The stock on Wednesday traded at $186.72, up 9.5% at last check. It has soared 70% year to date amid investor enthusiasm for the vaccine.
"Today's announcement from EMA brings Novavax another step closer to our goal of ensuring broad global access to our protein-based Covid-19 vaccine across Europe," said Novavax Chief Executive Stanley Erck.
The EMA has indicated that its assessment will proceed under an accelerated timeline, with an opinion issued potentially within weeks, Novavax said.

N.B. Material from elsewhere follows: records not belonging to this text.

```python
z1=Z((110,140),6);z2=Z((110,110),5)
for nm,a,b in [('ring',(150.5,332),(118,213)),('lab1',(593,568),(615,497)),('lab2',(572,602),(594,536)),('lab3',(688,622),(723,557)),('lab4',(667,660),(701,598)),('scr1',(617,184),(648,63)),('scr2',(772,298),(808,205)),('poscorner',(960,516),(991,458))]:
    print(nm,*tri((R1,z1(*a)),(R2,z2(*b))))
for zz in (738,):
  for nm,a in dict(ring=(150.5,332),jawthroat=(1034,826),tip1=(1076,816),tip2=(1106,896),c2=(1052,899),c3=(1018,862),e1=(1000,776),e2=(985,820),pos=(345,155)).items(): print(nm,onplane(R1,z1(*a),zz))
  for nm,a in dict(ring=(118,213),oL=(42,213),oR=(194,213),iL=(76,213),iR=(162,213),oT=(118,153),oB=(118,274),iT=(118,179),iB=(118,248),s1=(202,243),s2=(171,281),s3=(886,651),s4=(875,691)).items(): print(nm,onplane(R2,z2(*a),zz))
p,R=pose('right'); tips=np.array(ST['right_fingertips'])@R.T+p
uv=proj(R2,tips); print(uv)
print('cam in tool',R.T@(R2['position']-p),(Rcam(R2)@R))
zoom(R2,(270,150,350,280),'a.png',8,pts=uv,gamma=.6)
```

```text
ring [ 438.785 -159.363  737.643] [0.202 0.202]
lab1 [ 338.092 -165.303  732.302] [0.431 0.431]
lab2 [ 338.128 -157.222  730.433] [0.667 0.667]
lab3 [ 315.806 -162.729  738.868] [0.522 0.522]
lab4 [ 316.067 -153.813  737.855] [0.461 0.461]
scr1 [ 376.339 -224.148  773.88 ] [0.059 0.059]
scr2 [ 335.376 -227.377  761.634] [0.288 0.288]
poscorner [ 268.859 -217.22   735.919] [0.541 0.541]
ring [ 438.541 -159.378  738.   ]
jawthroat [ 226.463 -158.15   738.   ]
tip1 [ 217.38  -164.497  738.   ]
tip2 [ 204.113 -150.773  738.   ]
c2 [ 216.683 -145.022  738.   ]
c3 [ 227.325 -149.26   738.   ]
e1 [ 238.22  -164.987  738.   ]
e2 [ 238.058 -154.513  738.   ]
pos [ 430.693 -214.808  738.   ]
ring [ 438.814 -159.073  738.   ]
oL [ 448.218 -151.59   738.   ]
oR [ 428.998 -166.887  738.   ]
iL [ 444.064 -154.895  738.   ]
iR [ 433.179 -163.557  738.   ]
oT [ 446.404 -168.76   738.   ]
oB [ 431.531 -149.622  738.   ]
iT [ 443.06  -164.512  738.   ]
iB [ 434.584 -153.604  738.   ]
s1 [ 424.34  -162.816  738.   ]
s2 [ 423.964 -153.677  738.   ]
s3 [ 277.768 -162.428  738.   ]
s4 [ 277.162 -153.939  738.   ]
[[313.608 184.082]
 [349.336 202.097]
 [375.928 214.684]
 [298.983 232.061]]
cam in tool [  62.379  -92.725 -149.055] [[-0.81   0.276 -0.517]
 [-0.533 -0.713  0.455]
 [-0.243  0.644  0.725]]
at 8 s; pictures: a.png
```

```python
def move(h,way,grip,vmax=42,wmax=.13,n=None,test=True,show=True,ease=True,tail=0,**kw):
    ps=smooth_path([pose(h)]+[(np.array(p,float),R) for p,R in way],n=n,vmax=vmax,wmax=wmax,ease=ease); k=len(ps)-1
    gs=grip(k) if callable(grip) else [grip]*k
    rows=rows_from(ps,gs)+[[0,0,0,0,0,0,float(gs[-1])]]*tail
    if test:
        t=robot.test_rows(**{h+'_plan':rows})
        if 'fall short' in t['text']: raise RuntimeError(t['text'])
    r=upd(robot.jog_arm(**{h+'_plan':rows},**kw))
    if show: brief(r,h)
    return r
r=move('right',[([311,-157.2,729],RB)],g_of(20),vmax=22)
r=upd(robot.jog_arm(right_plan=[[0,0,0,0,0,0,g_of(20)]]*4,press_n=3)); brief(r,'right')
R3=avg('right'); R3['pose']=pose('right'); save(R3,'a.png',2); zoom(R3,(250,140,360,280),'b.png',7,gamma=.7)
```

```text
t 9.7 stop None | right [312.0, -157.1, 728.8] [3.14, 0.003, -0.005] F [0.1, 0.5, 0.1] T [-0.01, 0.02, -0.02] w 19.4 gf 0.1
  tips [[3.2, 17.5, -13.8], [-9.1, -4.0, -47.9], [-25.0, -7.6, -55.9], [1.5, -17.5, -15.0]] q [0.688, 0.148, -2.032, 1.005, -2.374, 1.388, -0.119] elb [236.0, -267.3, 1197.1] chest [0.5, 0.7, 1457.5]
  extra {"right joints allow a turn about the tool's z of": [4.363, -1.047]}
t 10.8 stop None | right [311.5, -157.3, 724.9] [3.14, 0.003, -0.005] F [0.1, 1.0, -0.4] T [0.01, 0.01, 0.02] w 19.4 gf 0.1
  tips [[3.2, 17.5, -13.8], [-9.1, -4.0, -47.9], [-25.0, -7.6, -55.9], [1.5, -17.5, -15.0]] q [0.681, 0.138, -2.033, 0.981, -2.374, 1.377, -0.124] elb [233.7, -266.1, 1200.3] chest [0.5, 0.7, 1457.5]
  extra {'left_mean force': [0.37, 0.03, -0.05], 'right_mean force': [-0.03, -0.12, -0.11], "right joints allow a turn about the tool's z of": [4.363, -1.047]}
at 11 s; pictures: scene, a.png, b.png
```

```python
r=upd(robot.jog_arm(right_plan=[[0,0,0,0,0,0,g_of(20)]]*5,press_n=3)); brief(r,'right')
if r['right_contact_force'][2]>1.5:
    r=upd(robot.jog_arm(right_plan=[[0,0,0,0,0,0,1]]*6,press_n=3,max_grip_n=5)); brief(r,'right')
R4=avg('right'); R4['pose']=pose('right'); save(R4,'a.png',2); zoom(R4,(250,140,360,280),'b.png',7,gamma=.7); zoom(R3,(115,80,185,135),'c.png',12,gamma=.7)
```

“The chemistry, manufacturing and controls data package submitted to EMA and other global regulatory agencies leverages Novavax' manufacturing partnership with the Serum Institute of India, the world's largest vaccine manufacturer by volume,” Novavax said.
“It will later be supplemented with data from additional manufacturing sites in Novavax' global supply chain.”
The Novavax/SII vaccine recently received emergency use authorization in Indonesia and the Philippines. Novavax also has filed for approval with the World Health Organization, India, the U.K., Australia, New Zealand and Canada.
“Novavax expects to submit the complete package to the U.S. FDA [Food and Drug Administration] by the end of the year,” the company said.
The vaccine “is being evaluated in two pivotal Phase 3 trials: a trial in the U.K. that demonstrated … 89.7% efficacy overall and the PREVENT-19 trial in the U.S. and Mexico that demonstrated … 90.4% efficacy overall.”